How far all have come.
Today, Goodman credits Ziegler as one of the most effective spokespeople for Florida Republicans working in the field this cycle.
“He’s been constantly on the lines ready to go and battle the opposition,” Goodman said. “His enthusiasm for the cause is unrivaled.”
Ziegler walks pretty tall today. While certainly distressed at the state of the presidential election, Tuesday proved a good night for the Florida GOP. That’s not to say Ziegler will spend much time basking in glory.
In the past year, he has criss-crossed the state for Trump, closely tracked COVID-19 as a Sarasota County Commissioner, and provided marketing services for hundreds of federal PACs through Microtargeted Media. He even assisted Israeli Prime Minister Benjamin Netanyahu win a reelection campaign overseas.
“He lives and breathes this stuff,” said former Sarasota County Commissioner Paul Caragiulo. “And he’s a true believer. It’s a lot easier to work toward a goal if you believe in it.”
When Caragiulo two years ago decided not to run for reelection, he encouraged Ziegler to run for the seat, largely because he knew Ziegler could win without wooing outside financial support thanks his long history of political work in the area.
Ziegler takes pride in the ability to wear many hats. His experience includes working as a policy staffer on the Hill for Buchanan’s congressional office, a statehouse staffer in the Florida Capitol and a marketing professional.
That helped him build policy chops and to understand the nitty gritty of government work. While working as an aide to Buchanan, he both advised on strict policy issues — he’s an ardent defender of the Second Amendment — and also did much of the gritty work in assembling a deal to bring the Sarasota National Cemetery to the veteran-rich Sarasota region.
He has found ways to overlap all the facets of government and politics to maximum effect.
Take his road trip with Gruters. While knocking on individual doors proved important for mobilizing, most voters aware of his political activity probably saw Ziegler’s neighborhood walks on social media, not their own doorstep. He would regularly share short video clips and pictures on Twitter and used his social media finesse to reach as many users as possible.
“All digital does is amplify a platform or a message,” he said. “There’s no voodoo. it’s just capturing a message and what’s happening on the ground.
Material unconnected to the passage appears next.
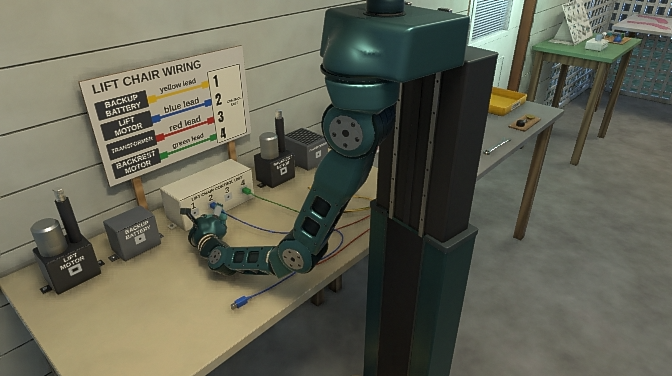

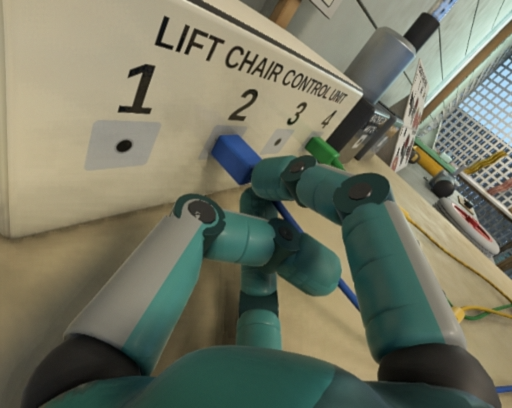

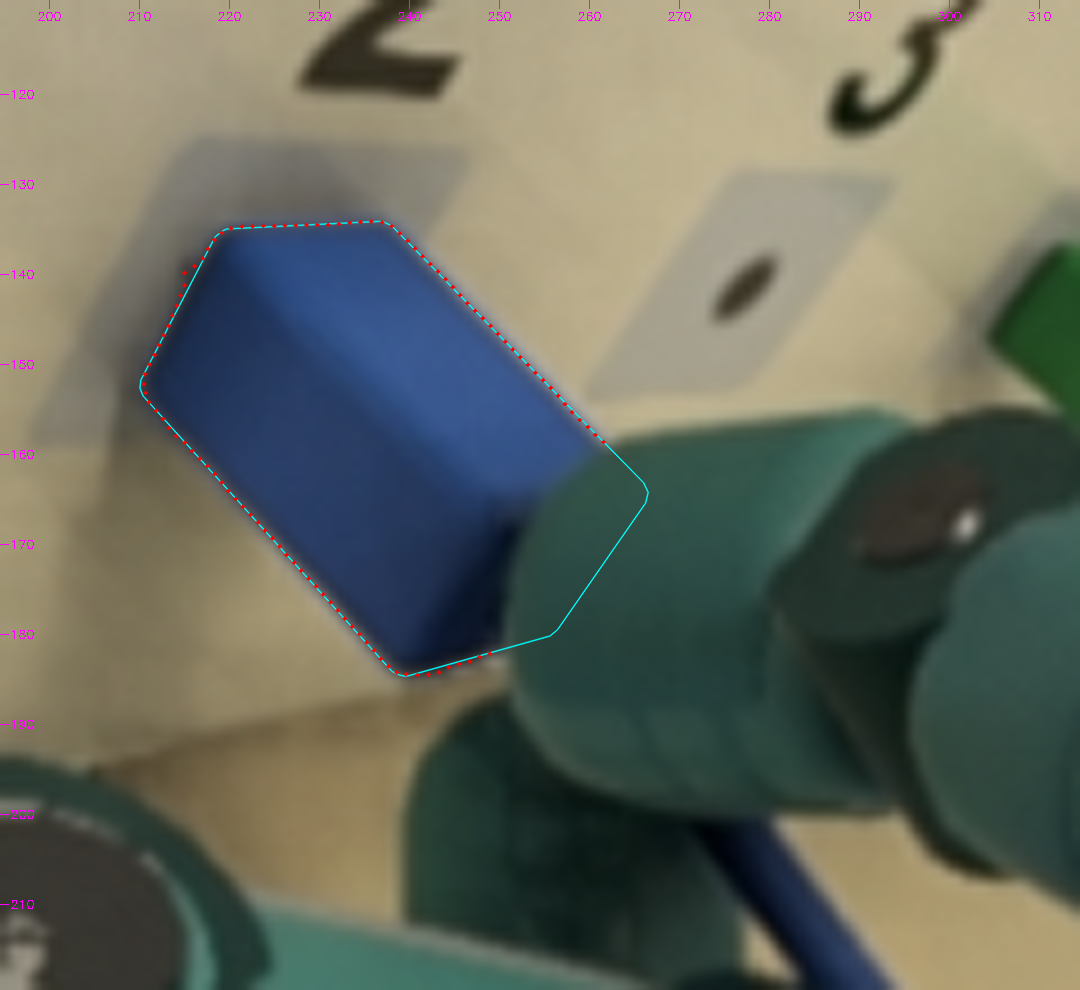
I like marrying grassroots with digital.”
It certainly has been time-consuming. He also continues to raise three daughters with wife, Bridget Ziegler, who also happens to be an elected official on the Sarasota County School Board. He acknowledged there were tense conversations this year about how much time he spent on the trail with Gruters.
“Joe and I are fortunate our wives are best friends,” he said.
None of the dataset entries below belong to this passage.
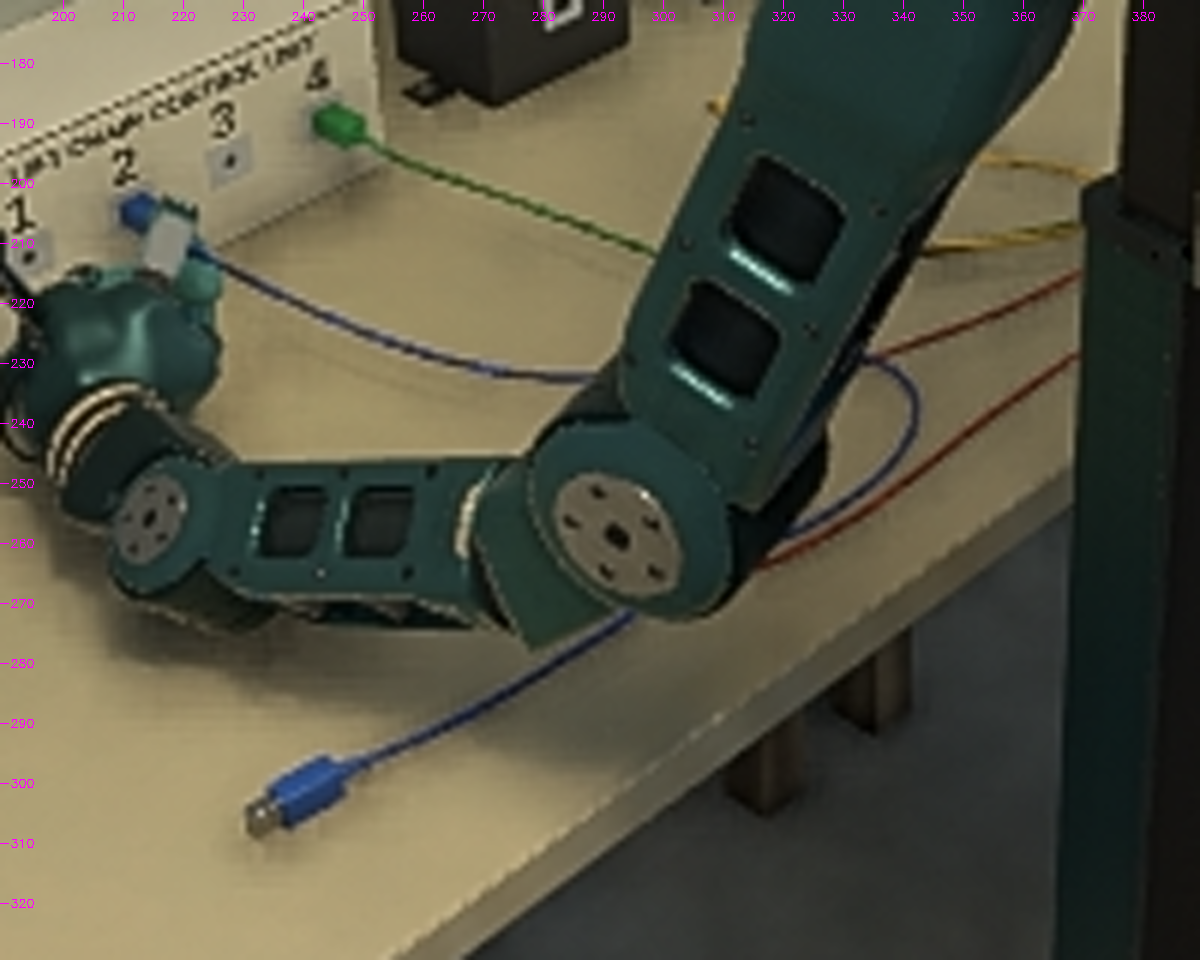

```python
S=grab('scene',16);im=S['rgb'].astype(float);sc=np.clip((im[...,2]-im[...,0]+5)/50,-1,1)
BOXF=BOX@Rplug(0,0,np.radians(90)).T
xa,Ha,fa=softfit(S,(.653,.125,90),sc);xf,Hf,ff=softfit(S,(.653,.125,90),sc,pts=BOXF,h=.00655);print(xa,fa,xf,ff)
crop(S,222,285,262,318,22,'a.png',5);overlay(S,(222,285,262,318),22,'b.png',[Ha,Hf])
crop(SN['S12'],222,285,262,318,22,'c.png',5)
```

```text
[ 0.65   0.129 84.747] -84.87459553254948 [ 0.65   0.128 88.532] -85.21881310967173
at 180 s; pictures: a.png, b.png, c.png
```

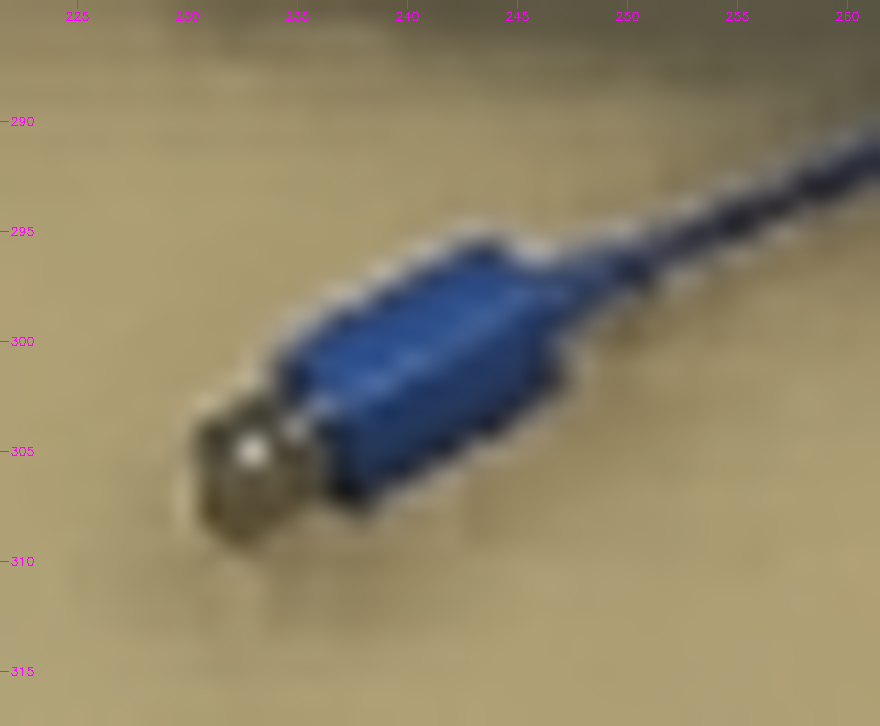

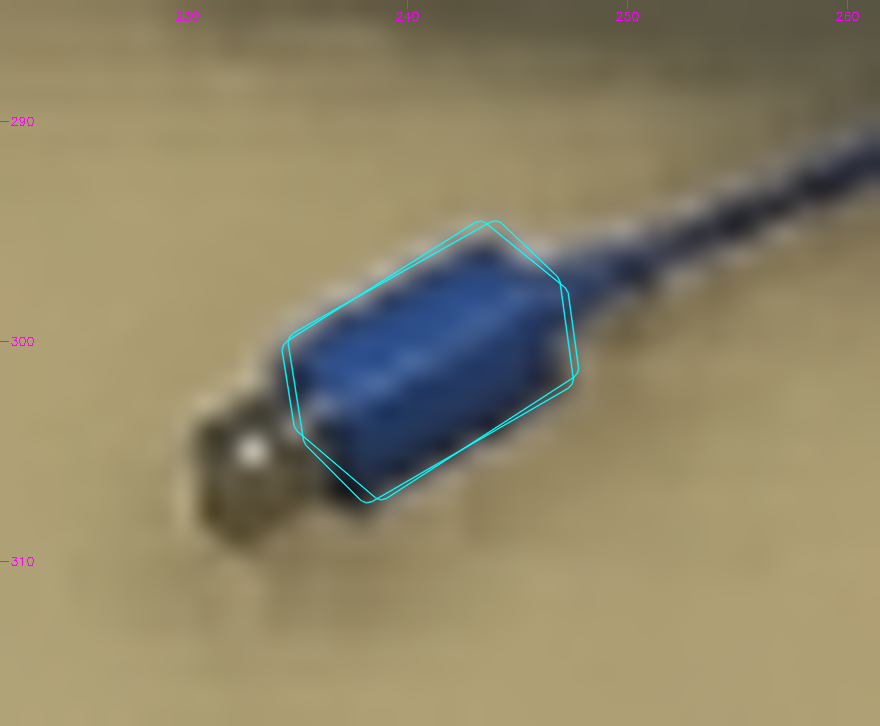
At the same time, Gruters pulls a salary as party chair and Ziegler does not as vice. Still, the connections he builds pay dividends in his business, and could potentially lift him in the future. Ziegler has run for party Chair himself in the past, and was widely expected to do so this year before Gruters became a top choice. Certainly, as long as Gruters sticks around another term as state Chair everyone would expect Ziegler to stay in his current role. But there’s every reason to believe he could vie for the chance to lead the party again in the future.
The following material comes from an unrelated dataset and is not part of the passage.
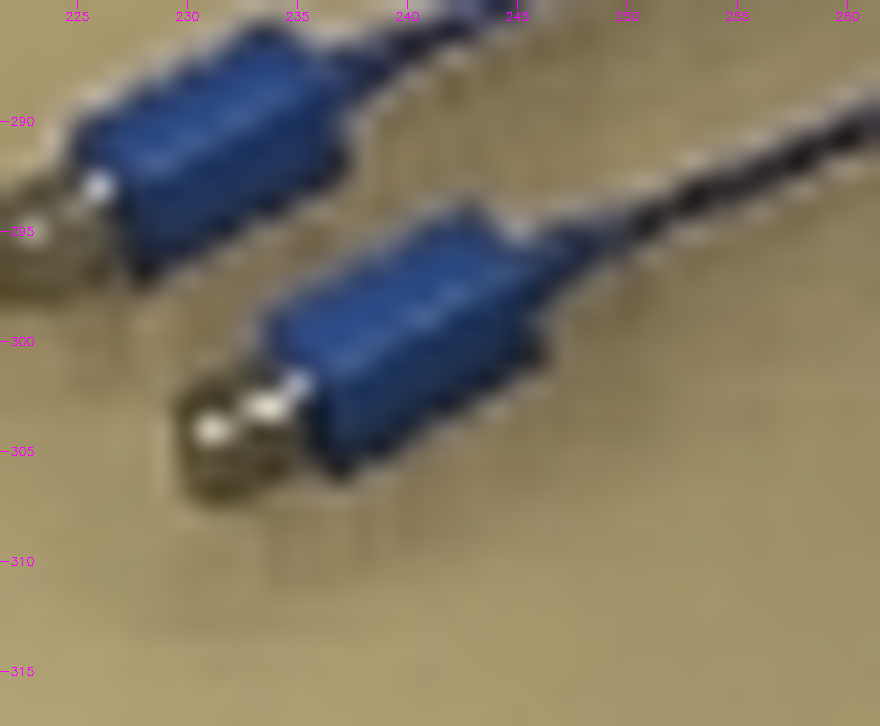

Looking back on 2020, Ziegler maintains the strength of Trump as a top-of-ticket candidate who provided the best fuel for the party’s successful run. He also felt a willingness to activate a ground game, despite finger-wagging from the media about face-to-face campaigning in the middle of a pandemic, and helped lift the Florida GOP to heights unexpected while Democrats stayed at home campaigning on social media.
“There was a lot of energy behind it this year,” he said. “We were organizing people who had never been involved in politics. Enthusiasm and energy made it a record year.”